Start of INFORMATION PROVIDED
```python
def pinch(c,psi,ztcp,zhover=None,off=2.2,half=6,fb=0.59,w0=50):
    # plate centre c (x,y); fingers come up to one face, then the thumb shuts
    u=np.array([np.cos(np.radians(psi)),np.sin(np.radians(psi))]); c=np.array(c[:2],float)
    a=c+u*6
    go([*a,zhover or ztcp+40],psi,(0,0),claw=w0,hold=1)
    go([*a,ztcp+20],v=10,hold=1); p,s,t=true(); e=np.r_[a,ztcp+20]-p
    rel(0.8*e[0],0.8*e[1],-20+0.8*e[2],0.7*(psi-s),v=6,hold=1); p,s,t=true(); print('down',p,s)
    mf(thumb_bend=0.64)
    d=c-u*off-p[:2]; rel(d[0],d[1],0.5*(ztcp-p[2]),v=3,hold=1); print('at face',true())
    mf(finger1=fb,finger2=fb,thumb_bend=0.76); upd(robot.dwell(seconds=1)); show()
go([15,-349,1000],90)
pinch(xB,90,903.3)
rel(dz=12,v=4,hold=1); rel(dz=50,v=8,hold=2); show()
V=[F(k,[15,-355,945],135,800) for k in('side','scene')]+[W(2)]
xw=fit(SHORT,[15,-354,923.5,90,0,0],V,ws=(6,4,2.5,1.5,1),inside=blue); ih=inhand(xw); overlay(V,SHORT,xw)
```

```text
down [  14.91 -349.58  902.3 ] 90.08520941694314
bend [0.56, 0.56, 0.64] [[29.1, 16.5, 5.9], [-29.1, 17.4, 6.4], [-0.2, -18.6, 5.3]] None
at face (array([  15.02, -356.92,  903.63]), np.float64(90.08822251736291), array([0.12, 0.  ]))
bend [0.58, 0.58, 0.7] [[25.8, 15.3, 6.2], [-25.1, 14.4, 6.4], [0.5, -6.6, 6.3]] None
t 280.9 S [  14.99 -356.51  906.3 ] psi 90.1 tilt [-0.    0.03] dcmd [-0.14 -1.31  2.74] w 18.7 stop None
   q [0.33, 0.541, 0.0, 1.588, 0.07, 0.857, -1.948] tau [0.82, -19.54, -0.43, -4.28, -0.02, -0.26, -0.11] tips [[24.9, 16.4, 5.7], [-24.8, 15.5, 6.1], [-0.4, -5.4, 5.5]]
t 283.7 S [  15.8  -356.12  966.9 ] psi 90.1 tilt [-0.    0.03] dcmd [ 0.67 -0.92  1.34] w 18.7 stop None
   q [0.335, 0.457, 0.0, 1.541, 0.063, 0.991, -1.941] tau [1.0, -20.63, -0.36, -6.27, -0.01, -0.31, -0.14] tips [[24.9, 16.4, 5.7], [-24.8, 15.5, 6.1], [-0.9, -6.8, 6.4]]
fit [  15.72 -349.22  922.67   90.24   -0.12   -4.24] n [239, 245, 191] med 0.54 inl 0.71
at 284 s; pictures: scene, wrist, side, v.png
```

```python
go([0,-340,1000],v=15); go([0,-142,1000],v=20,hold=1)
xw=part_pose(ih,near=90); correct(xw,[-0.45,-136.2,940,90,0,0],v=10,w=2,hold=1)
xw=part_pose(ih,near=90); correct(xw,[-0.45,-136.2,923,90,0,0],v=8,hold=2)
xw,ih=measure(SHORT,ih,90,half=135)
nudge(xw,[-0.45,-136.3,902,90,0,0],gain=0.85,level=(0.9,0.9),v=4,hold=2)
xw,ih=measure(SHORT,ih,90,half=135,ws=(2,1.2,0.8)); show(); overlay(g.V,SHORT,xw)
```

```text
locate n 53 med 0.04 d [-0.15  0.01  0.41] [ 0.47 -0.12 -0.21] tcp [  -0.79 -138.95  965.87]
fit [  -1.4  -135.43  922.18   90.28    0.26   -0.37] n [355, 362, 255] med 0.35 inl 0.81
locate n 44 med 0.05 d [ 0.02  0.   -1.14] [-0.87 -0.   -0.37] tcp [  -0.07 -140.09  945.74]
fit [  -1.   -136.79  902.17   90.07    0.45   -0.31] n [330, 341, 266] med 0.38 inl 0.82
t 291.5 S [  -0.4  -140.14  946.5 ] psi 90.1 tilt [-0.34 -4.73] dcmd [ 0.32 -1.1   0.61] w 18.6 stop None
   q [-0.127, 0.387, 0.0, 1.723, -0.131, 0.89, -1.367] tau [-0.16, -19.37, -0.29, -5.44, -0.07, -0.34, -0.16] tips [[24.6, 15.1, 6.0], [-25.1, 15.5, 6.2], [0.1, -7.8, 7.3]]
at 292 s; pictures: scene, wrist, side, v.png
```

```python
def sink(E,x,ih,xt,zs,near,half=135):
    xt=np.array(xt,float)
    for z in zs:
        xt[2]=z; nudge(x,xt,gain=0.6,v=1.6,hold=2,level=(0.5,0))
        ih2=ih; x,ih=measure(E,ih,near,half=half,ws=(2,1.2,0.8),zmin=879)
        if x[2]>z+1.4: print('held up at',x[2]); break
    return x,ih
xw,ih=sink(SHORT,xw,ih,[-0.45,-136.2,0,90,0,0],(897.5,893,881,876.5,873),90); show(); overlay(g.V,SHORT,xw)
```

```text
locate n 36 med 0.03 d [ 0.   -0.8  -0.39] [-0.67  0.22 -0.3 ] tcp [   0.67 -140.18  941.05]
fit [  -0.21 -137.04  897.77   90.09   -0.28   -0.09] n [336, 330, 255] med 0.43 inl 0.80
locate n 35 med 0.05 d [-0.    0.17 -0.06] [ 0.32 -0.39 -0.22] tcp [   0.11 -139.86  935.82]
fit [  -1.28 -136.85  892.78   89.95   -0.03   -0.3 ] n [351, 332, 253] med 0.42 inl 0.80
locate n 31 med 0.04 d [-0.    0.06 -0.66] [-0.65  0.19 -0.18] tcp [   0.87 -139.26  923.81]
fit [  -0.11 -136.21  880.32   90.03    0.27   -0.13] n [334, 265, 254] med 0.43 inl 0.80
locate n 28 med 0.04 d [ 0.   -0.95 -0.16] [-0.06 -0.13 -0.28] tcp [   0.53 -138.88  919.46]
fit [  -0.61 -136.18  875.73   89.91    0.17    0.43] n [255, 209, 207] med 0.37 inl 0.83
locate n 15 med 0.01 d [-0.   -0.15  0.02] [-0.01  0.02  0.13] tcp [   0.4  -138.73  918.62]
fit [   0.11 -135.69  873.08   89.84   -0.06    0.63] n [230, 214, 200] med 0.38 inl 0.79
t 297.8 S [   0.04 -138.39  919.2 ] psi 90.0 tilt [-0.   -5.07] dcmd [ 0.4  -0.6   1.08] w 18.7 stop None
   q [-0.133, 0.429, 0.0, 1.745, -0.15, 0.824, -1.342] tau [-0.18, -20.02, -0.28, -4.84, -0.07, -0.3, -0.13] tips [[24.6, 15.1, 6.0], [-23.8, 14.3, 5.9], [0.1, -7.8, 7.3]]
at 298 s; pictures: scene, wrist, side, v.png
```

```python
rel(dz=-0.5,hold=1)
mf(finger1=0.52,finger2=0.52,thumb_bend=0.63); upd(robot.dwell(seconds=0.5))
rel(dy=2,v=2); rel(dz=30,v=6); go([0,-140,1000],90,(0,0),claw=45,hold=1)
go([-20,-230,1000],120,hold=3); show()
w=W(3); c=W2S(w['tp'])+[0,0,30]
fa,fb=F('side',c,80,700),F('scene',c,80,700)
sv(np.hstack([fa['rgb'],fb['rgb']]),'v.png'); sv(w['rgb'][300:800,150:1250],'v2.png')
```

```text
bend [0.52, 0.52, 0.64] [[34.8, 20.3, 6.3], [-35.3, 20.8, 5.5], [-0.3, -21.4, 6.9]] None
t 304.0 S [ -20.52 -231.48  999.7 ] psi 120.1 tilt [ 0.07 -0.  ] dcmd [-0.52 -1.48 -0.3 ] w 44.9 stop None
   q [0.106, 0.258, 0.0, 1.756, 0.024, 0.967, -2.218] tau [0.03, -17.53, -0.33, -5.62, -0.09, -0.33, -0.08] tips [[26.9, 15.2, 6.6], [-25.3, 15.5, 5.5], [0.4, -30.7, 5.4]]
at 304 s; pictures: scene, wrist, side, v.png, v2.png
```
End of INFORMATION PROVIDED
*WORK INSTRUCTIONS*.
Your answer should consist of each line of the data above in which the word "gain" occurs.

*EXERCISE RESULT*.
nudge(xw,[-0.45,-136.3,902,90,0,0],gain=0.85,level=(0.9,0.9),v=4,hold=2)
        xt[2]=z; nudge(x,xt,gain=0.6,v=1.6,hold=2,level=(0.5,0))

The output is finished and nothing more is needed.